The hawkish legislation, which essentially hands the president the full-force of the U.S. military if negotiations fail, comes just one week before Tehran sits down with six major powers in Geneva to discuss its nuclear program. For some foreign policy observers on the Hill, it threatens to spoil the already-delicate negotiations.

"It's hard to imagine a more counterproductive effort to slow the development of Iran's nuclear program-- especially when sanctions have succeeded in bringing the Iranians back to the negotiating table," a Congressional aide tells The Cable. "This attempt to legislate the use of force in Iran is so far out of the mainstream that it makes Netanyahu look like a bleeding heart peacenik in comparison."

Rebuffing critics, Franks insists now is the perfect time to hand Obama the keys to the military. "There's never been a more important time to make sure that any negotiations are backed up by a credible military capability," he told The Cable. "Iran has watched the United States allow redline after redline pass and has played rope-a-dope with the United States to the extent that they're on the cusp of being able to become a nuclear armed nation in potentially months."
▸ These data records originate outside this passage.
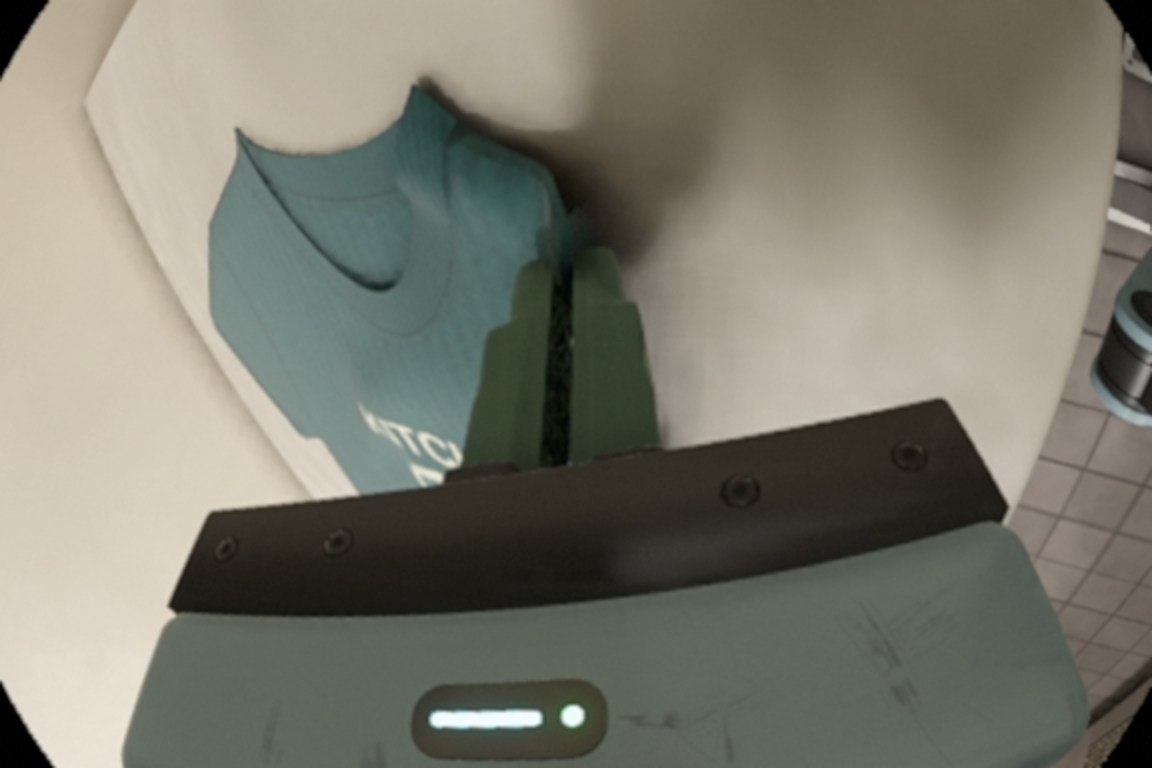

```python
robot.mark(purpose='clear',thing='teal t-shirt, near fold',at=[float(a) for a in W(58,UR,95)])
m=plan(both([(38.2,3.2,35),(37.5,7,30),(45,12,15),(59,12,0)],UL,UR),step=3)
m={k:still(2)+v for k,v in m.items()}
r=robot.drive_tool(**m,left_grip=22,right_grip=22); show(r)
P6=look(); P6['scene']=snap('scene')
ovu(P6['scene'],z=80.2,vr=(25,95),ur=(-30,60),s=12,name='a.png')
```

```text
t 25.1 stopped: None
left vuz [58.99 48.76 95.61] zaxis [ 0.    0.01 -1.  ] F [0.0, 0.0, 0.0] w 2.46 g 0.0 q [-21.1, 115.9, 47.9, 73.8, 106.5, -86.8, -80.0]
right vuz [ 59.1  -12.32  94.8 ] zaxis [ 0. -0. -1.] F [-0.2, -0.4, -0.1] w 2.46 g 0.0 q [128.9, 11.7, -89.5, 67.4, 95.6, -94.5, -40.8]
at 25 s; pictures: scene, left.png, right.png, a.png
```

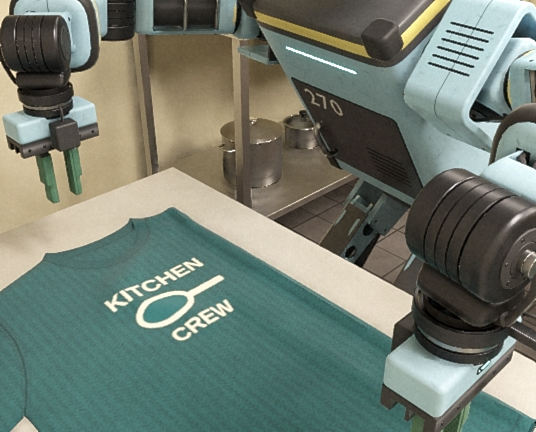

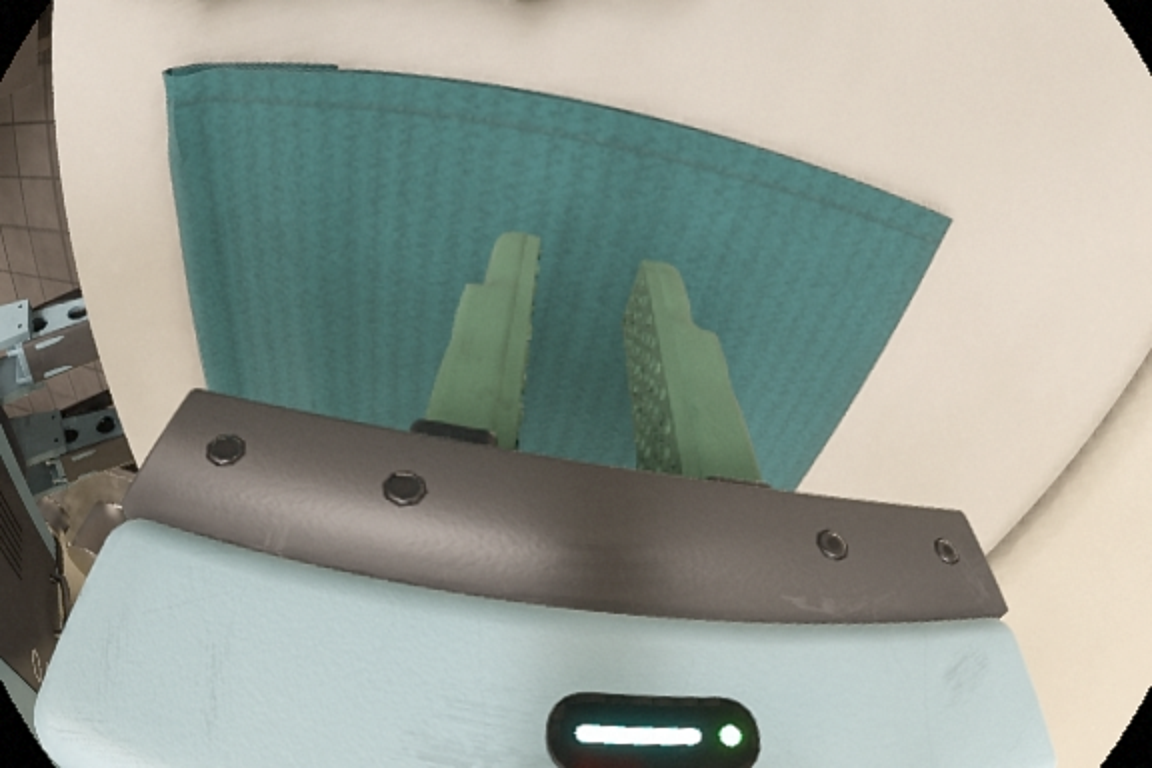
Ahead of next week's talks, Iran's newly-elected President Hassan Rouhani has made a series of friendly overtures with the West, including everything from pledging to never develop nuclear weapons to writing Obama letters to mentioning Israel by name -- all of which culminated in a historic phone call with President Obama last month. But no one thinks coming to an agreement on Iran's nuclear program is going to be easy.
Meanwhile, yet another GOP closet case obsessed with war and gore, Lindsey Graham (R-SC), is crafting a similar bill for the Senate to reject. What exactly are these Republican closet cases so scared about that makes them need to prove something-- something dark and ugly-- to the American people? Doesn't the congressional health care plan include psychiatric services?